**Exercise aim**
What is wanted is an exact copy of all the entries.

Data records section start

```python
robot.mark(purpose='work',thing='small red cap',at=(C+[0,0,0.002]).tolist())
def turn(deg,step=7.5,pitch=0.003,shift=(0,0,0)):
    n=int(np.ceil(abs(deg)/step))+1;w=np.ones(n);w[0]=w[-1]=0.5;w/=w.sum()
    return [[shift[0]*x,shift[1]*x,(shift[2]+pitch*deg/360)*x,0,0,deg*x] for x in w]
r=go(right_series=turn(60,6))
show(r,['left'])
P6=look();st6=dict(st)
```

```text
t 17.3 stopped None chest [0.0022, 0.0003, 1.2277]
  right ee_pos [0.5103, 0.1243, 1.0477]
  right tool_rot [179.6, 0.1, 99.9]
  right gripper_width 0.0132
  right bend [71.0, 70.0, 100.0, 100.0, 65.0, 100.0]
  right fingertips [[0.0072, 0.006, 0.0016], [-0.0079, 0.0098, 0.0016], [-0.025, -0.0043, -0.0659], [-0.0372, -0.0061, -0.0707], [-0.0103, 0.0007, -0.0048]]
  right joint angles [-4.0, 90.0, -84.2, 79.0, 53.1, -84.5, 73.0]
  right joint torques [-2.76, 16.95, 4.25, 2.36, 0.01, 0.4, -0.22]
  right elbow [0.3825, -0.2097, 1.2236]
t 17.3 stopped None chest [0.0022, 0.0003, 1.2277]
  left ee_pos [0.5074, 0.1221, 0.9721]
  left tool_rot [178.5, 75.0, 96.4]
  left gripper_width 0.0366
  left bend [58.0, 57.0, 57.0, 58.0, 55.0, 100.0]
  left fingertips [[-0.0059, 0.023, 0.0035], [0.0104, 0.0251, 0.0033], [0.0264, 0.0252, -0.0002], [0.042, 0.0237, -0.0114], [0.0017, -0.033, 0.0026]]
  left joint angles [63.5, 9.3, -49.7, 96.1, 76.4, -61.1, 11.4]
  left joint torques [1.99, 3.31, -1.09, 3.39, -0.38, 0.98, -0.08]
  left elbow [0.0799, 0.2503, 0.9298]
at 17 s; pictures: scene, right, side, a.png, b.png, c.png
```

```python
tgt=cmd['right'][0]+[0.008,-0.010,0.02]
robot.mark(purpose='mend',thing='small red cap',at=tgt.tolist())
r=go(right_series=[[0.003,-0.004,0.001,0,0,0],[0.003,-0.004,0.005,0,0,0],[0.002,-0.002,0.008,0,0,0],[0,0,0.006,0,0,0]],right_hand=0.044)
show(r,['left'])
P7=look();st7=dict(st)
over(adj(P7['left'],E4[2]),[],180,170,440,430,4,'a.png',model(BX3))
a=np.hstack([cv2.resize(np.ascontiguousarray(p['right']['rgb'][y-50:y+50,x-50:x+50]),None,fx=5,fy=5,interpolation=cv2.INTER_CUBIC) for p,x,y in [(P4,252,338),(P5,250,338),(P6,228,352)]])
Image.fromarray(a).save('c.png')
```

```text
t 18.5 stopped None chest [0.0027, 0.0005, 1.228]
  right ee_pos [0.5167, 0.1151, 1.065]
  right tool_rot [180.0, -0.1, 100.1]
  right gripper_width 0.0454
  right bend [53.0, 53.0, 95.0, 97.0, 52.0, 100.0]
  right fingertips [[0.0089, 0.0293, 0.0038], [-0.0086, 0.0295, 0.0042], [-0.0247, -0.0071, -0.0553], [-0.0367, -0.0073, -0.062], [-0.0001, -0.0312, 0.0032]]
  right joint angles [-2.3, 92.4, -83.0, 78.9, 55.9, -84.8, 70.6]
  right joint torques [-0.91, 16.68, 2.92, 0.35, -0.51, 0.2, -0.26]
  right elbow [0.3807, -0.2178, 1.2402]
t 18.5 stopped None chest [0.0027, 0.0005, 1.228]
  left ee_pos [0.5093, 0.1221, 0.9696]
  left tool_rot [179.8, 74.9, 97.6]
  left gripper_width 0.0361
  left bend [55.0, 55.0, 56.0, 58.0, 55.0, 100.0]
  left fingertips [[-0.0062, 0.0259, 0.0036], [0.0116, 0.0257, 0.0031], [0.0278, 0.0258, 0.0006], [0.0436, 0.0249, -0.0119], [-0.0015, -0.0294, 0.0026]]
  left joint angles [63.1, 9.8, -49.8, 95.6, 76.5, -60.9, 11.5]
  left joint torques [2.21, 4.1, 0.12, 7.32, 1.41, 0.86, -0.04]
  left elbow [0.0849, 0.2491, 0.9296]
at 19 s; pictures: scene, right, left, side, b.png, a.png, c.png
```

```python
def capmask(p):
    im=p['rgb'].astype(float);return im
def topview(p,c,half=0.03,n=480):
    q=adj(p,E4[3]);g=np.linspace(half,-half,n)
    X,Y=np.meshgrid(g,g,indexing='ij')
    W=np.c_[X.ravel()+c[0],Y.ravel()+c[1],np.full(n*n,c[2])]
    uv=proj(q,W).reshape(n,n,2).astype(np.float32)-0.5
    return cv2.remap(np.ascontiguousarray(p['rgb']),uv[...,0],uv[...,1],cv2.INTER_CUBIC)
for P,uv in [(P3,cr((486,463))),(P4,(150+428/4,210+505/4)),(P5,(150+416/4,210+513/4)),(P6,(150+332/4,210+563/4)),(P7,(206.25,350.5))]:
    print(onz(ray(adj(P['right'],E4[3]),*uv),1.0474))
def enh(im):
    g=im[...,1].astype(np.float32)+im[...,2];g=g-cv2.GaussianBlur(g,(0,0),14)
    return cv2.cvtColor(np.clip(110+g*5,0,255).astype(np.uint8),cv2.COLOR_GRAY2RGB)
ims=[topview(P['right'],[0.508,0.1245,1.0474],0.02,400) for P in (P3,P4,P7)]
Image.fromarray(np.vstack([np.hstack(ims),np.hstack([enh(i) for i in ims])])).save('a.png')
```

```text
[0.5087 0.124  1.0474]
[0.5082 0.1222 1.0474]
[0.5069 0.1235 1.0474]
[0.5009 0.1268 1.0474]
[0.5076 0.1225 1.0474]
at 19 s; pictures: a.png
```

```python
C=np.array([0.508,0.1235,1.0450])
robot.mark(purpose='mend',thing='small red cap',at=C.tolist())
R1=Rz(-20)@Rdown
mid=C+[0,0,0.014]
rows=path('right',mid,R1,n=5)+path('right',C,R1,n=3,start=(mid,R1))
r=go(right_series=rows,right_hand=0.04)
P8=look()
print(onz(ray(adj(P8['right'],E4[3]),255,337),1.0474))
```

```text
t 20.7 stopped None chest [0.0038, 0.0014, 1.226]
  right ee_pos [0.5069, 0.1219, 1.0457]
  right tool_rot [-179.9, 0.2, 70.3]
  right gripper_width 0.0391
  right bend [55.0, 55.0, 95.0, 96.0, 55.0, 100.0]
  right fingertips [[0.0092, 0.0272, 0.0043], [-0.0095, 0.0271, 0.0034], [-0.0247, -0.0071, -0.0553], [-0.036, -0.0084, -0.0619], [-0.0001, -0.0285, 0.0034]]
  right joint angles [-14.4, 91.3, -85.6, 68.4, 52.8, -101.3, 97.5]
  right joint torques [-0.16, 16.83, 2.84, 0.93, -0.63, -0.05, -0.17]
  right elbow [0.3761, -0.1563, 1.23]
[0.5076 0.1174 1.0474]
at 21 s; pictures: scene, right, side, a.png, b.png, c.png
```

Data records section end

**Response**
```python
robot.mark(purpose='work',thing='small red cap',at=(C+[0,0,0.002]).tolist())
def turn(deg,step=7.5,pitch=0.003,shift=(0,0,0)):
    n=int(np.ceil(abs(deg)/step))+1;w=np.ones(n);w[0]=w[-1]=0.5;w/=w.sum()
    return [[shift[0]*x,shift[1]*x,(shift[2]+pitch*deg/360)*x,0,0,deg*x] for x in w]
r=go(right_series=turn(60,6))
show(r,['left'])
P6=look();st6=dict(st)
```

```text
t 17.3 stopped None chest [0.0022, 0.0003, 1.2277]
  right ee_pos [0.5103, 0.1243, 1.0477]
  right tool_rot [179.6, 0.1, 99.9]
  right gripper_width 0.0132
  right bend [71.0, 70.0, 100.0, 100.0, 65.0, 100.0]
  right fingertips [[0.0072, 0.006, 0.0016], [-0.0079, 0.0098, 0.0016], [-0.025, -0.0043, -0.0659], [-0.0372, -0.0061, -0.0707], [-0.0103, 0.0007, -0.0048]]
  right joint angles [-4.0, 90.0, -84.2, 79.0, 53.1, -84.5, 73.0]
  right joint torques [-2.76, 16.95, 4.25, 2.36, 0.01, 0.4, -0.22]
  right elbow [0.3825, -0.2097, 1.2236]
t 17.3 stopped None chest [0.0022, 0.0003, 1.2277]
  left ee_pos [0.5074, 0.1221, 0.9721]
  left tool_rot [178.5, 75.0, 96.4]
  left gripper_width 0.0366
  left bend [58.0, 57.0, 57.0, 58.0, 55.0, 100.0]
  left fingertips [[-0.0059, 0.023, 0.0035], [0.0104, 0.0251, 0.0033], [0.0264, 0.0252, -0.0002], [0.042, 0.0237, -0.0114], [0.0017, -0.033, 0.0026]]
  left joint angles [63.5, 9.3, -49.7, 96.1, 76.4, -61.1, 11.4]
  left joint torques [1.99, 3.31, -1.09, 3.39, -0.38, 0.98, -0.08]
  left elbow [0.0799, 0.2503, 0.9298]
at 17 s; pictures: scene, right, side, a.png, b.png, c.png
```

```python
tgt=cmd['right'][0]+[0.008,-0.010,0.02]
robot.mark(purpose='mend',thing='small red cap',at=tgt.tolist())
r=go(right_series=[[0.003,-0.004,0.001,0,0,0],[0.003,-0.004,0.005,0,0,0],[0.002,-0.002,0.008,0,0,0],[0,0,0.006,0,0,0]],right_hand=0.044)
show(r,['left'])
P7=look();st7=dict(st)
over(adj(P7['left'],E4[2]),[],180,170,440,430,4,'a.png',model(BX3))
a=np.hstack([cv2.resize(np.ascontiguousarray(p['right']['rgb'][y-50:y+50,x-50:x+50]),None,fx=5,fy=5,interpolation=cv2.INTER_CUBIC) for p,x,y in [(P4,252,338),(P5,250,338),(P6,228,352)]])
Image.fromarray(a).save('c.png')
```

```text
t 18.5 stopped None chest [0.0027, 0.0005, 1.228]
  right ee_pos [0.5167, 0.1151, 1.065]
  right tool_rot [180.0, -0.1, 100.1]
  right gripper_width 0.0454
  right bend [53.0, 53.0, 95.0, 97.0, 52.0, 100.0]
  right fingertips [[0.0089, 0.0293, 0.0038], [-0.0086, 0.0295, 0.0042], [-0.0247, -0.0071, -0.0553], [-0.0367, -0.0073, -0.062], [-0.0001, -0.0312, 0.0032]]
  right joint angles [-2.3, 92.4, -83.0, 78.9, 55.9, -84.8, 70.6]
  right joint torques [-0.91, 16.68, 2.92, 0.35, -0.51, 0.2, -0.26]
  right elbow [0.3807, -0.2178, 1.2402]
t 18.5 stopped None chest [0.0027, 0.0005, 1.228]
  left ee_pos [0.5093, 0.1221, 0.9696]
  left tool_rot [179.8, 74.9, 97.6]
  left gripper_width 0.0361
  left bend [55.0, 55.0, 56.0, 58.0, 55.0, 100.0]
  left fingertips [[-0.0062, 0.0259, 0.0036], [0.0116, 0.0257, 0.0031], [0.0278, 0.0258, 0.0006], [0.0436, 0.0249, -0.0119], [-0.0015, -0.0294, 0.0026]]
  left joint angles [63.1, 9.8, -49.8, 95.6, 76.5, -60.9, 11.5]
  left joint torques [2.21, 4.1, 0.12, 7.32, 1.41, 0.86, -0.04]
  left elbow [0.0849, 0.2491, 0.9296]
at 19 s; pictures: scene, right, left, side, b.png, a.png, c.png
```

```python
def capmask(p):
    im=p['rgb'].astype(float);return im
def topview(p,c,half=0.03,n=480):
    q=adj(p,E4[3]);g=np.linspace(half,-half,n)
    X,Y=np.meshgrid(g,g,indexing='ij')
    W=np.c_[X.ravel()+c[0],Y.ravel()+c[1],np.full(n*n,c[2])]
    uv=proj(q,W).reshape(n,n,2).astype(np.float32)-0.5
    return cv2.remap(np.ascontiguousarray(p['rgb']),uv[...,0],uv[...,1],cv2.INTER_CUBIC)
for P,uv in [(P3,cr((486,463))),(P4,(150+428/4,210+505/4)),(P5,(150+416/4,210+513/4)),(P6,(150+332/4,210+563/4)),(P7,(206.25,350.5))]:
    print(onz(ray(adj(P['right'],E4[3]),*uv),1.0474))
def enh(im):
    g=im[...,1].astype(np.float32)+im[...,2];g=g-cv2.GaussianBlur(g,(0,0),14)
    return cv2.cvtColor(np.clip(110+g*5,0,255).astype(np.uint8),cv2.COLOR_GRAY2RGB)
ims=[topview(P['right'],[0.508,0.1245,1.0474],0.02,400) for P in (P3,P4,P7)]
Image.fromarray(np.vstack([np.hstack(ims),np.hstack([enh(i) for i in ims])])).save('a.png')
```

```text
[0.5087 0.124  1.0474]
[0.5082 0.1222 1.0474]
[0.5069 0.1235 1.0474]
[0.5009 0.1268 1.0474]
[0.5076 0.1225 1.0474]
at 19 s; pictures: a.png
```

```python
C=np.array([0.508,0.1235,1.0450])
robot.mark(purpose='mend',thing='small red cap',at=C.tolist())
R1=Rz(-20)@Rdown
mid=C+[0,0,0.014]
rows=path('right',mid,R1,n=5)+path('right',C,R1,n=3,start=(mid,R1))
r=go(right_series=rows,right_hand=0.04)
P8=look()
print(onz(ray(adj(P8['right'],E4[3]),255,337),1.0474))
```

```text
t 20.7 stopped None chest [0.0038, 0.0014, 1.226]
  right ee_pos [0.5069, 0.1219, 1.0457]
  right tool_rot [-179.9, 0.2, 70.3]
  right gripper_width 0.0391
  right bend [55.0, 55.0, 95.0, 96.0, 55.0, 100.0]
  right fingertips [[0.0092, 0.0272, 0.0043], [-0.0095, 0.0271, 0.0034], [-0.0247, -0.0071, -0.0553], [-0.036, -0.0084, -0.0619], [-0.0001, -0.0285, 0.0034]]
  right joint angles [-14.4, 91.3, -85.6, 68.4, 52.8, -101.3, 97.5]
  right joint torques [-0.16, 16.83, 2.84, 0.93, -0.63, -0.05, -0.17]
  right elbow [0.3761, -0.1563, 1.23]
[0.5076 0.1174 1.0474]
at 21 s; pictures: scene, right, side, a.png, b.png, c.png
```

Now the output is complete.